J’observe le lit. Il doit faire 1,60 mètres par 2 mètres. Il est composé de deux matelas de 80 cm chacun. Il y a aussi deux duvets et deux coussins recouverts d’un drap beige. Au pied du lit une couverture bleue pliée en quatre pour les frileux. Le cadre du lit est du même bois foncé que la table. On aperçoit une légère bosse dans le matelas du côté droit, une marque d’usure. Les tables de chevet n’ont rien d’extraordinaire, des simples cubes en bois pourvus de deux tiroirs dans le même bois que le lit et la table.

Un seul cadre décore les murs beiges de la pièce. Un paysage de campagne en tons de jaune y est peint. Il doit mesurer 100X80 centimètres.

Les rideaux ne se ferment pas très bien. On doit tirer fort sur le tissu afin de cacher la lumière qui passe à travers de la petite fenêtre. Une trace de poussière est nettement visible sur le rebord de la fenêtre, cela me fait aussi remarquer la poussière sur les pieds de la chaise sur laquelle je suis assis.

Quelqu’un frappe à la porte, c’est Maria. Elle m’embrasse tendrement sur la joue et se dépêche d’aller dans la salle de bain en disant qu’elle a une surprise pour moi. Je m’assois sur le lit en attendant qu’elle sorte. Le lit grince.

J’aperçois une tache bleue sur le mur que je n’avais pas vu avant. Je me demande ce qui a pu laisser une tache bleu clair sur ce mur, peut-être des bottes en cuir bleues qui auraient frotté contre le mur ou un bout de bois bleu qu’un client aurait apporté. Je sens aussi la bosse sur le matelas, comme si quelqu’un avait dormi que sur le côté droit pendant longtemps.
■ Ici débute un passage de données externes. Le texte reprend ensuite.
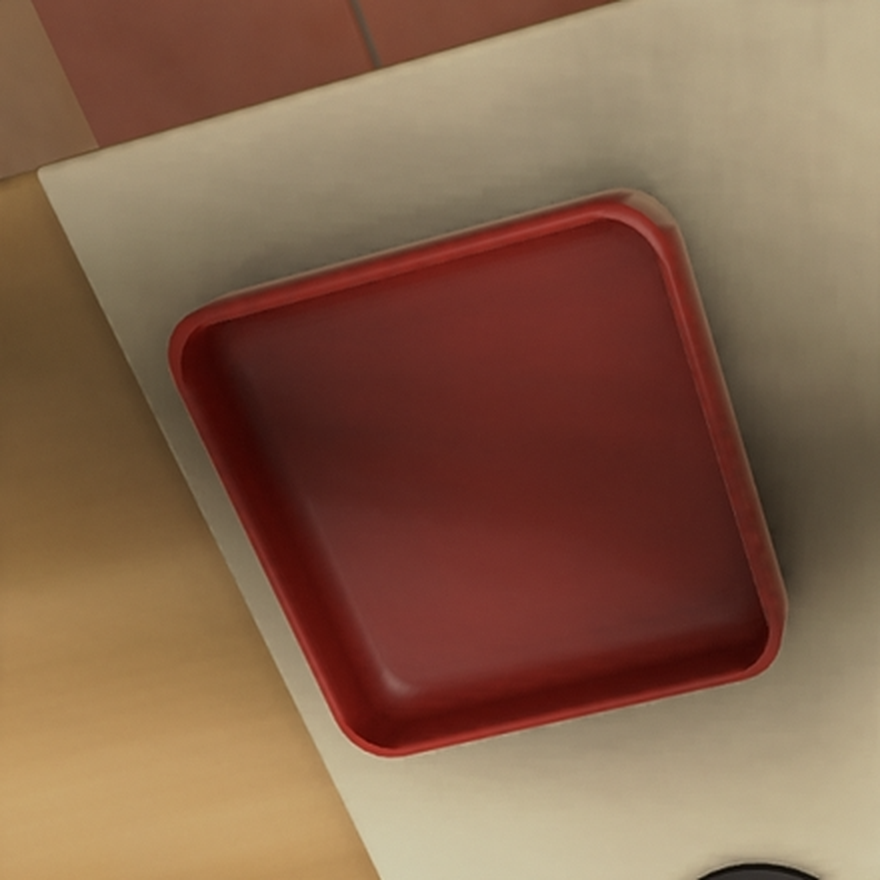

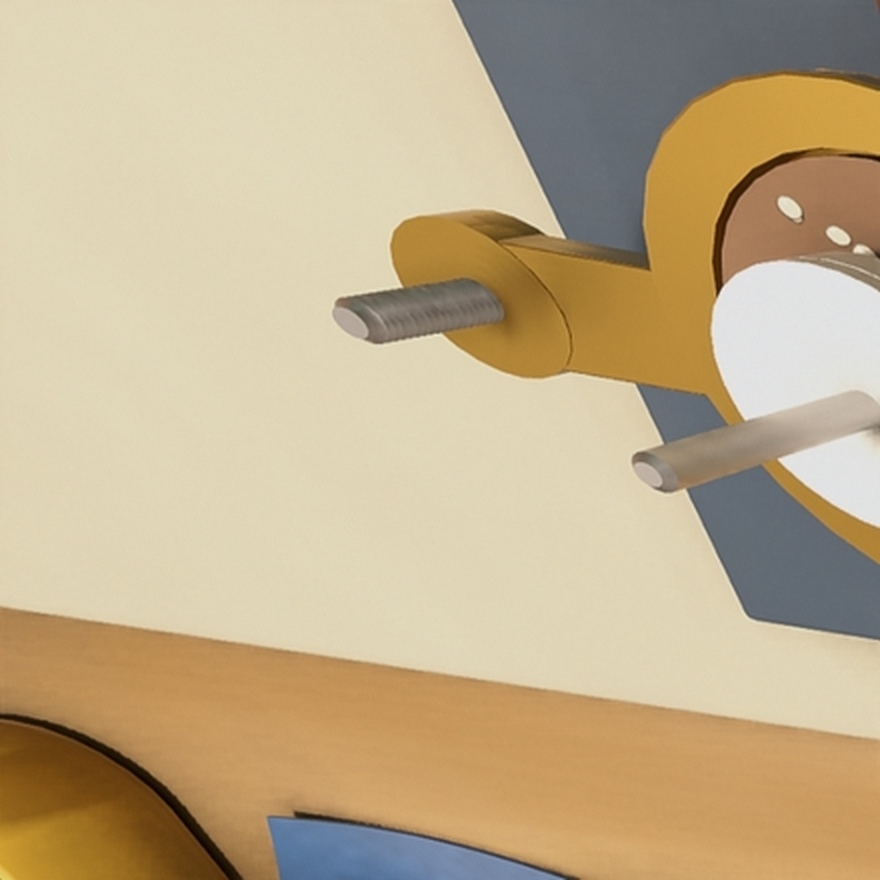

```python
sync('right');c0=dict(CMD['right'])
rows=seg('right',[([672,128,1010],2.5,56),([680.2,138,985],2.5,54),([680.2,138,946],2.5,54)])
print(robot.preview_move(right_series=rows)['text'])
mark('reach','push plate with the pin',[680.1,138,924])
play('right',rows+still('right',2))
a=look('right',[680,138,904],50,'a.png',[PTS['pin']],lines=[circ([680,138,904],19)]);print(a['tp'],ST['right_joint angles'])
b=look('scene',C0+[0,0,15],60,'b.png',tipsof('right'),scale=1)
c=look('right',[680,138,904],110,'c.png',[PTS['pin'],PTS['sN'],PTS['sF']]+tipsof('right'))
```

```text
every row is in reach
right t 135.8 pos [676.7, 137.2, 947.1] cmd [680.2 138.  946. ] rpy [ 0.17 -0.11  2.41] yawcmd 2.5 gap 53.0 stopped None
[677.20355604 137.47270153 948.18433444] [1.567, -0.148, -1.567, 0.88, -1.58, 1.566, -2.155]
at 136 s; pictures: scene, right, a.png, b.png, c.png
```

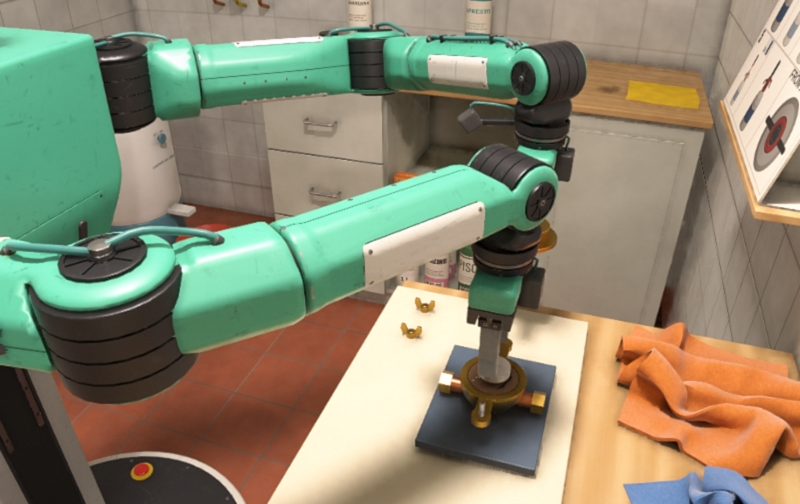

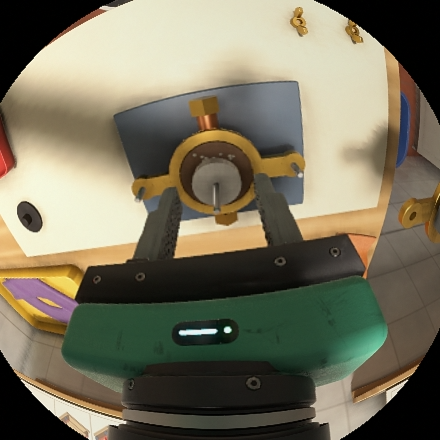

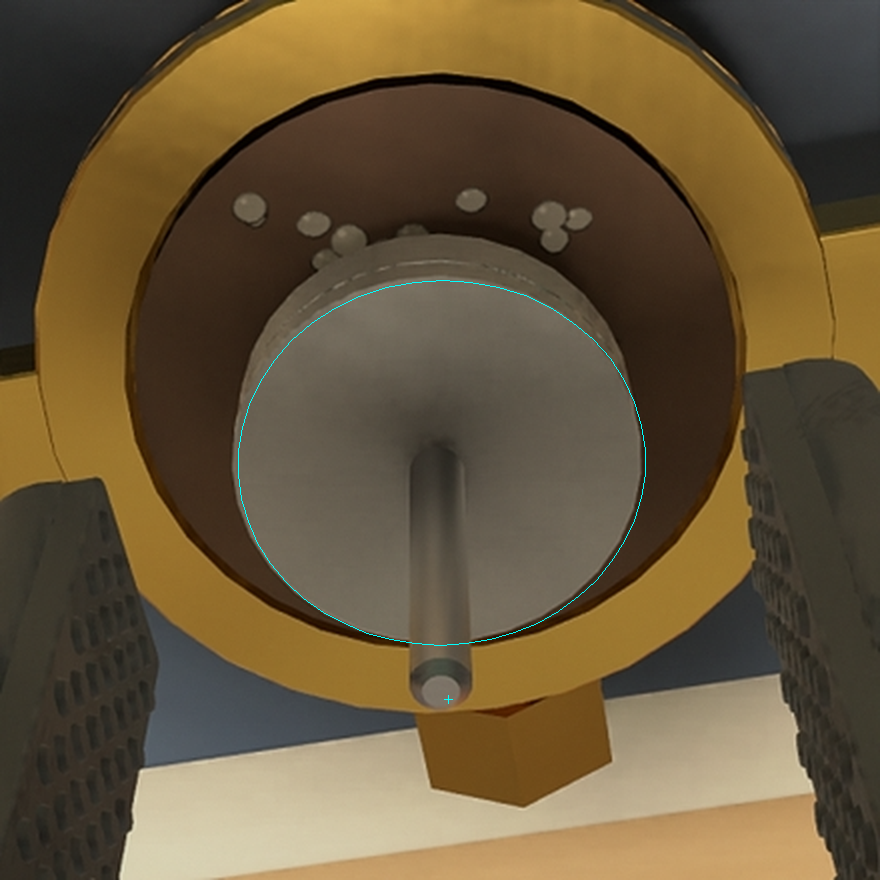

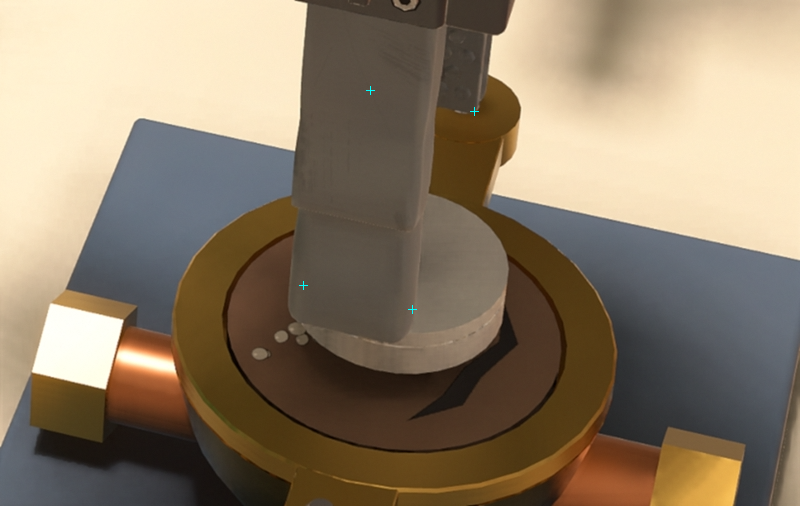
Maria sort de la salle de bain, elle porte une tenue rouge, des bas noirs jusqu’à mi-cuisse surmontés d’une dentelle rouge, un porte-jarretelle de la même couleur tient les bas. J’aperçois un bout de l’étiquète de son string qui me montre qu’elle venait d’acheter cet ensemble à Manor de la marque Madison. C’est une taille M. Il y a déjà une petite figure sur ses bas. Je remarque aussi un grain de beauté au niveau de sa cuisse gauche. Son string en dentelle était ouvert au niveau du sexe. Elle grimpe sur mes genoux et m’enlève ma chemise. Elle doit peser dans les 60 kilos. Sa peau est très douce et sent la vanille. Je la renverse sur le lit. Je la baise. Je me rhabille. Je prends le train de 21 heures.